Today, Division Five of the First District Court of Appeal affirmed Judge Quidachay of the San Francisco Housing Court, who previously held that San Francisco’s enhanced relocation assistance payment ordinance was not a “reasonable” means of mitigating the impact of tenant displacement by the Ellis Act. In 2015, plaintiffs, including individual landlords and the Small Property Owners of San Francisco, argued in Coyne v. CCSF that an enhanced relocation assistance payment regime was preempted by the Ellis Act. The payment amounted to a subsidy of a tenant’s new rent for two years after displacement under the Ellis Act.
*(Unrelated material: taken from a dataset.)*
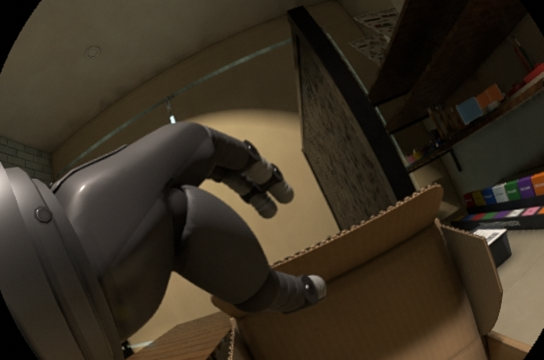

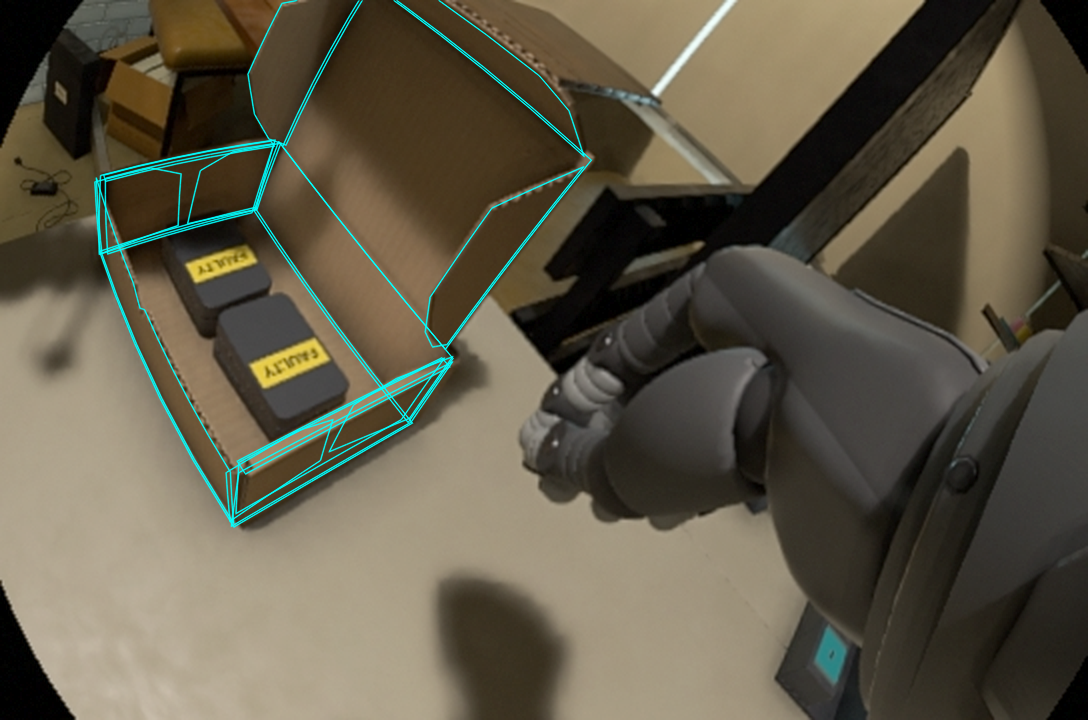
Division Five affirmed the ruling, but determined that the correct standard was whether a local ordinance places a “prohibitive price” on a landlord’s ability to exit the rental market. “Like provisions in past City-enacted ordinances which have been invalidated, the City’s Rental Payment Differential obligation places conditions on a landlord’s right to go out of business that are not found in the Ellis Act. The Ellis Act contains no requirement that obliges a landlord to pay their former tenants future rental subsidies so that they can leave the residential rental business.” Division Five agreed with its colleagues in Division Three, which recently applied the “prohibitive price” standard to invalidate San Francisco’s prohibition on the merger of rental units for 10 years after an owner has invoked the Ellis Act.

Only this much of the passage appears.